Recently though I’ve been seeing very nice changes: At 323 Warren a contractor named Kamal Elmasri who lives in a historic house on Rossman Avenue, has fixed up one of those decent looking houses Carole Osterink might label Hudson vernacular. Elmasri has chosen an olive green exterior and done a great job restoring the inside, with hardwood floors and beams. He says he is very anti plastic and I believe him.

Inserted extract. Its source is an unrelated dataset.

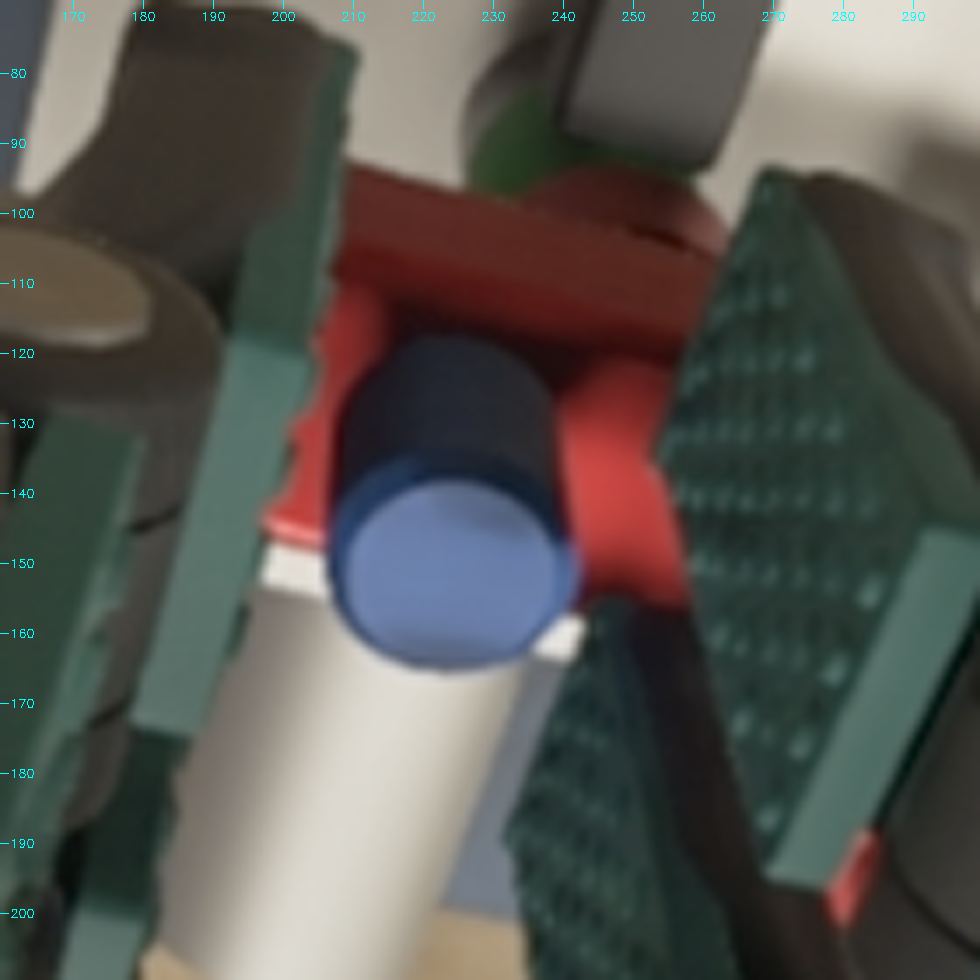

Round the corner at 36 Third Street (i.e. Crack Crossroads) something beautiful is happening to the slender but meaty brick pile at 36 Third Street that has been dormant for so long, its renovators even getting the windows totally right, as far as I can see. Another brick charmer, a former church on State between Fourth and Third and its attached dreary seminary buildings, are having LOTS of work done (there’s a whole crane in the back yard)…though it’s hard to see what the end result of that will be (there are cute new plantings in the front of the church, but the other buildings still have their plastic siding on them; time will tell.) At the handsome row of townhouses on 6th and State, No. 558 has had a redo of faulty wood and the facade has been painted a terrific complementary shade that spruces up every other one of the adjoined buildings. The city (or someone) is finally filling in the trench of a sidewalk in front of 445, for so long dangerous evidence that no one really cared about this part of town.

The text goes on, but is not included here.